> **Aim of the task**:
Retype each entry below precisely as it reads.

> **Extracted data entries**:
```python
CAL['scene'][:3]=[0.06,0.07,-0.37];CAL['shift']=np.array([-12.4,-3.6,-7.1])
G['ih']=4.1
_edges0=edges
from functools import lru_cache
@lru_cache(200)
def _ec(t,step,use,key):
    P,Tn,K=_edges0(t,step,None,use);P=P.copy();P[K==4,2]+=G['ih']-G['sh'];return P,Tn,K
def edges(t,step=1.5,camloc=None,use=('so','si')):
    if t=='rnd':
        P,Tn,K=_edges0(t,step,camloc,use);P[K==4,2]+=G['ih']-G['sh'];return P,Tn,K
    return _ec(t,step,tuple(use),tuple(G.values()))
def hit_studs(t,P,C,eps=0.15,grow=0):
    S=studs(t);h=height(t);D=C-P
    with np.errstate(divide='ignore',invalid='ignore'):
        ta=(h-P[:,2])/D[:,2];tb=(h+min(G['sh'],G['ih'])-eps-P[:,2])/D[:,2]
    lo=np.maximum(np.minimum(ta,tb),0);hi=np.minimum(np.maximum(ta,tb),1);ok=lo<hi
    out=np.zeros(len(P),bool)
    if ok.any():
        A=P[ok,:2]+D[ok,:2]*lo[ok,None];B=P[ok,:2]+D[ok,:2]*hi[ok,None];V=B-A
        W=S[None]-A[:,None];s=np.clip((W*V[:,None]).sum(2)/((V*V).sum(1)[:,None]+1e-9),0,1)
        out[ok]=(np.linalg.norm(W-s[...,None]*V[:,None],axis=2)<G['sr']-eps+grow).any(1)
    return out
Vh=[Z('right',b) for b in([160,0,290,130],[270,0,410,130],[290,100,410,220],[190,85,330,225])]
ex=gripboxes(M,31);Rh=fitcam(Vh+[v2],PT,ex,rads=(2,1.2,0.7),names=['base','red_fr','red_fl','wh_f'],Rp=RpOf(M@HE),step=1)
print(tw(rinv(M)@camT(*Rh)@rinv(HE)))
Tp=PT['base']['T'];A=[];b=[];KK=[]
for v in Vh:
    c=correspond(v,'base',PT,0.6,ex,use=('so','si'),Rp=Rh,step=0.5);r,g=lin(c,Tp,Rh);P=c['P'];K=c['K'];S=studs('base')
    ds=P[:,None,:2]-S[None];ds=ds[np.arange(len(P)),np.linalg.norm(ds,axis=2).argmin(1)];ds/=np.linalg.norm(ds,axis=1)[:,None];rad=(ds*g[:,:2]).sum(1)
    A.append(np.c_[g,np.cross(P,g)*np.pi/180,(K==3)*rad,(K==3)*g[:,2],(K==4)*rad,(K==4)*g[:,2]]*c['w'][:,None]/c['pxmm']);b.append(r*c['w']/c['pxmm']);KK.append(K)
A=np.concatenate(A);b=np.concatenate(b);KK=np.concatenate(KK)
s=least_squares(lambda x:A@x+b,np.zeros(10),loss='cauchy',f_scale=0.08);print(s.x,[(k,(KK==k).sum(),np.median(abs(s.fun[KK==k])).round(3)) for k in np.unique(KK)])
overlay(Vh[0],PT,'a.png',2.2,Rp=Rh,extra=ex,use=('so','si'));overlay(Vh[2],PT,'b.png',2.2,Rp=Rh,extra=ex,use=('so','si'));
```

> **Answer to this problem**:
```python
CAL['scene'][:3]=[0.06,0.07,-0.37];CAL['shift']=np.array([-12.4,-3.6,-7.1])
G['ih']=4.1
_edges0=edges
from functools import lru_cache
@lru_cache(200)
def _ec(t,step,use,key):
    P,Tn,K=_edges0(t,step,None,use);P=P.copy();P[K==4,2]+=G['ih']-G['sh'];return P,Tn,K
def edges(t,step=1.5,camloc=None,use=('so','si')):
    if t=='rnd':
        P,Tn,K=_edges0(t,step,camloc,use);P[K==4,2]+=G['ih']-G['sh'];return P,Tn,K
    return _ec(t,step,tuple(use),tuple(G.values()))
def hit_studs(t,P,C,eps=0.15,grow=0):
    S=studs(t);h=height(t);D=C-P
    with np.errstate(divide='ignore',invalid='ignore'):
        ta=(h-P[:,2])/D[:,2];tb=(h+min(G['sh'],G['ih'])-eps-P[:,2])/D[:,2]
    lo=np.maximum(np.minimum(ta,tb),0);hi=np.minimum(np.maximum(ta,tb),1);ok=lo<hi
    out=np.zeros(len(P),bool)
    if ok.any():
        A=P[ok,:2]+D[ok,:2]*lo[ok,None];B=P[ok,:2]+D[ok,:2]*hi[ok,None];V=B-A
        W=S[None]-A[:,None];s=np.clip((W*V[:,None]).sum(2)/((V*V).sum(1)[:,None]+1e-9),0,1)
        out[ok]=(np.linalg.norm(W-s[...,None]*V[:,None],axis=2)<G['sr']-eps+grow).any(1)
    return out
Vh=[Z('right',b) for b in([160,0,290,130],[270,0,410,130],[290,100,410,220],[190,85,330,225])]
ex=gripboxes(M,31);Rh=fitcam(Vh+[v2],PT,ex,rads=(2,1.2,0.7),names=['base','red_fr','red_fl','wh_f'],Rp=RpOf(M@HE),step=1)
print(tw(rinv(M)@camT(*Rh)@rinv(HE)))
Tp=PT['base']['T'];A=[];b=[];KK=[]
for v in Vh:
    c=correspond(v,'base',PT,0.6,ex,use=('so','si'),Rp=Rh,step=0.5);r,g=lin(c,Tp,Rh);P=c['P'];K=c['K'];S=studs('base')
    ds=P[:,None,:2]-S[None];ds=ds[np.arange(len(P)),np.linalg.norm(ds,axis=2).argmin(1)];ds/=np.linalg.norm(ds,axis=1)[:,None];rad=(ds*g[:,:2]).sum(1)
    A.append(np.c_[g,np.cross(P,g)*np.pi/180,(K==3)*rad,(K==3)*g[:,2],(K==4)*rad,(K==4)*g[:,2]]*c['w'][:,None]/c['pxmm']);b.append(r*c['w']/c['pxmm']);KK.append(K)
A=np.concatenate(A);b=np.concatenate(b);KK=np.concatenate(KK)
s=least_squares(lambda x:A@x+b,np.zeros(10),loss='cauchy',f_scale=0.08);print(s.x,[(k,(KK==k).sum(),np.median(abs(s.fun[KK==k])).round(3)) for k in np.unique(KK)])
overlay(Vh[0],PT,'a.png',2.2,Rp=Rh,extra=ex,use=('so','si'));overlay(Vh[2],PT,'b.png',2.2,Rp=Rh,extra=ex,use=('so','si'));
```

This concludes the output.